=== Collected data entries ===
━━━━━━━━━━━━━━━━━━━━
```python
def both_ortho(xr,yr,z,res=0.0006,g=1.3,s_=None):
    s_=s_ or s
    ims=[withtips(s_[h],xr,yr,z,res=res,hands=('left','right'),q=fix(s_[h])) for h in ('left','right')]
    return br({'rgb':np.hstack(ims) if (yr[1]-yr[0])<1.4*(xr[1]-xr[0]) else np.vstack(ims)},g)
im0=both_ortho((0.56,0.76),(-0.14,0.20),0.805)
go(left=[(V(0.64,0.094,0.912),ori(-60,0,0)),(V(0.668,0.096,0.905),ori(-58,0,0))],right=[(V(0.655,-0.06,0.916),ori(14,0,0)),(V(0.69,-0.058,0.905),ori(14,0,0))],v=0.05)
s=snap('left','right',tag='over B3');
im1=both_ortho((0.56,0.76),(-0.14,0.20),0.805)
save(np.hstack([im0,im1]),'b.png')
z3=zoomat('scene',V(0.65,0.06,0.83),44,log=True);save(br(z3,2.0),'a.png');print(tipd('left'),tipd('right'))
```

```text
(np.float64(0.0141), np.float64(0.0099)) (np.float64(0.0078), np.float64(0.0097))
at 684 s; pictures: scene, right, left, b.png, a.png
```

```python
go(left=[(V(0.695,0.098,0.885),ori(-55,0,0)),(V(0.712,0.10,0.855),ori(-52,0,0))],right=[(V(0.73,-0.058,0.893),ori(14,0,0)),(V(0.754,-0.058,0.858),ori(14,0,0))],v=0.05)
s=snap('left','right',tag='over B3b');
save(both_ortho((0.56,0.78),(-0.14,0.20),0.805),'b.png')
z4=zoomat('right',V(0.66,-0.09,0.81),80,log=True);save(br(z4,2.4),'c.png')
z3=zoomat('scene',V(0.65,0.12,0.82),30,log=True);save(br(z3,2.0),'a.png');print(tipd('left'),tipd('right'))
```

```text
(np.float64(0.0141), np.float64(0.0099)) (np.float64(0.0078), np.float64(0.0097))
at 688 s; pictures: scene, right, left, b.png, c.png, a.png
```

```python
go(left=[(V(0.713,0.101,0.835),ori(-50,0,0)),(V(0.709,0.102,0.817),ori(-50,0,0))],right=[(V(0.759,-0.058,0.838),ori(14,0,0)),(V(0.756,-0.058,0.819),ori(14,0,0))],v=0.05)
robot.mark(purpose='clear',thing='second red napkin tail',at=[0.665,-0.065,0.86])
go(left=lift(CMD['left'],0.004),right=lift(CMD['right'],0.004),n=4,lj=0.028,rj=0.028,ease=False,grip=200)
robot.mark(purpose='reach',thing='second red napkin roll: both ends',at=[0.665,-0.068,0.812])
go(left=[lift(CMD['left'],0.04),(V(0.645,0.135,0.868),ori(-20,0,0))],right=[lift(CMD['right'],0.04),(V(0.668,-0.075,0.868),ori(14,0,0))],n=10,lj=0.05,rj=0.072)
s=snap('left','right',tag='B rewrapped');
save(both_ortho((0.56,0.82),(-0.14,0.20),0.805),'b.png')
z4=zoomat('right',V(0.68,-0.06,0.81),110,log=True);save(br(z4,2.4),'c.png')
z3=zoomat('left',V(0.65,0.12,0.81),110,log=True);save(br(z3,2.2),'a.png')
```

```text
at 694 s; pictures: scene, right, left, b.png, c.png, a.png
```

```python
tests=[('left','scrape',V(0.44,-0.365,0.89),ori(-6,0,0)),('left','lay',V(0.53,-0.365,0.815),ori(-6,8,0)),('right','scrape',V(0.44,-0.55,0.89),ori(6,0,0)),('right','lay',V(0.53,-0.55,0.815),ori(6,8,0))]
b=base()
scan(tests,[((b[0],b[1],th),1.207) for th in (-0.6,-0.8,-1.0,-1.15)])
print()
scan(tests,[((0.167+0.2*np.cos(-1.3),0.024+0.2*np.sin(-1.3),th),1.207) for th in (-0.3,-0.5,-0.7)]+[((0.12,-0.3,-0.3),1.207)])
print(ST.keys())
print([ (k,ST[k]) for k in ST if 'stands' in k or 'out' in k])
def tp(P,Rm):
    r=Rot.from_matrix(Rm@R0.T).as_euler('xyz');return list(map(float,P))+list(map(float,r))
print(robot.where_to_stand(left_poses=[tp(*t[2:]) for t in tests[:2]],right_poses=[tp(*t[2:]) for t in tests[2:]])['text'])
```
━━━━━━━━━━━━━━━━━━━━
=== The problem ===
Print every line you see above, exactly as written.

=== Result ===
```python
def both_ortho(xr,yr,z,res=0.0006,g=1.3,s_=None):
    s_=s_ or s
    ims=[withtips(s_[h],xr,yr,z,res=res,hands=('left','right'),q=fix(s_[h])) for h in ('left','right')]
    return br({'rgb':np.hstack(ims) if (yr[1]-yr[0])<1.4*(xr[1]-xr[0]) else np.vstack(ims)},g)
im0=both_ortho((0.56,0.76),(-0.14,0.20),0.805)
go(left=[(V(0.64,0.094,0.912),ori(-60,0,0)),(V(0.668,0.096,0.905),ori(-58,0,0))],right=[(V(0.655,-0.06,0.916),ori(14,0,0)),(V(0.69,-0.058,0.905),ori(14,0,0))],v=0.05)
s=snap('left','right',tag='over B3');
im1=both_ortho((0.56,0.76),(-0.14,0.20),0.805)
save(np.hstack([im0,im1]),'b.png')
z3=zoomat('scene',V(0.65,0.06,0.83),44,log=True);save(br(z3,2.0),'a.png');print(tipd('left'),tipd('right'))
```

```text
(np.float64(0.0141), np.float64(0.0099)) (np.float64(0.0078), np.float64(0.0097))
at 684 s; pictures: scene, right, left, b.png, a.png
```

```python
go(left=[(V(0.695,0.098,0.885),ori(-55,0,0)),(V(0.712,0.10,0.855),ori(-52,0,0))],right=[(V(0.73,-0.058,0.893),ori(14,0,0)),(V(0.754,-0.058,0.858),ori(14,0,0))],v=0.05)
s=snap('left','right',tag='over B3b');
save(both_ortho((0.56,0.78),(-0.14,0.20),0.805),'b.png')
z4=zoomat('right',V(0.66,-0.09,0.81),80,log=True);save(br(z4,2.4),'c.png')
z3=zoomat('scene',V(0.65,0.12,0.82),30,log=True);save(br(z3,2.0),'a.png');print(tipd('left'),tipd('right'))
```

```text
(np.float64(0.0141), np.float64(0.0099)) (np.float64(0.0078), np.float64(0.0097))
at 688 s; pictures: scene, right, left, b.png, c.png, a.png
```

```python
go(left=[(V(0.713,0.101,0.835),ori(-50,0,0)),(V(0.709,0.102,0.817),ori(-50,0,0))],right=[(V(0.759,-0.058,0.838),ori(14,0,0)),(V(0.756,-0.058,0.819),ori(14,0,0))],v=0.05)
robot.mark(purpose='clear',thing='second red napkin tail',at=[0.665,-0.065,0.86])
go(left=lift(CMD['left'],0.004),right=lift(CMD['right'],0.004),n=4,lj=0.028,rj=0.028,ease=False,grip=200)
robot.mark(purpose='reach',thing='second red napkin roll: both ends',at=[0.665,-0.068,0.812])
go(left=[lift(CMD['left'],0.04),(V(0.645,0.135,0.868),ori(-20,0,0))],right=[lift(CMD['right'],0.04),(V(0.668,-0.075,0.868),ori(14,0,0))],n=10,lj=0.05,rj=0.072)
s=snap('left','right',tag='B rewrapped');
save(both_ortho((0.56,0.82),(-0.14,0.20),0.805),'b.png')
z4=zoomat('right',V(0.68,-0.06,0.81),110,log=True);save(br(z4,2.4),'c.png')
z3=zoomat('left',V(0.65,0.12,0.81),110,log=True);save(br(z3,2.2),'a.png')
```

```text
at 694 s; pictures: scene, right, left, b.png, c.png, a.png
```

```python
tests=[('left','scrape',V(0.44,-0.365,0.89),ori(-6,0,0)),('left','lay',V(0.53,-0.365,0.815),ori(-6,8,0)),('right','scrape',V(0.44,-0.55,0.89),ori(6,0,0)),('right','lay',V(0.53,-0.55,0.815),ori(6,8,0))]
b=base()
scan(tests,[((b[0],b[1],th),1.207) for th in (-0.6,-0.8,-1.0,-1.15)])
print()
scan(tests,[((0.167+0.2*np.cos(-1.3),0.024+0.2*np.sin(-1.3),th),1.207) for th in (-0.3,-0.5,-0.7)]+[((0.12,-0.3,-0.3),1.207)])
print(ST.keys())
print([ (k,ST[k]) for k in ST if 'stands' in k or 'out' in k])
def tp(P,Rm):
    r=Rot.from_matrix(Rm@R0.T).as_euler('xyz');return list(map(float,P))+list(map(float,r))
print(robot.where_to_stand(left_poses=[tp(*t[2:]) for t in tests[:2]],right_poses=[tp(*t[2:]) for t in tests[2:]])['text'])
```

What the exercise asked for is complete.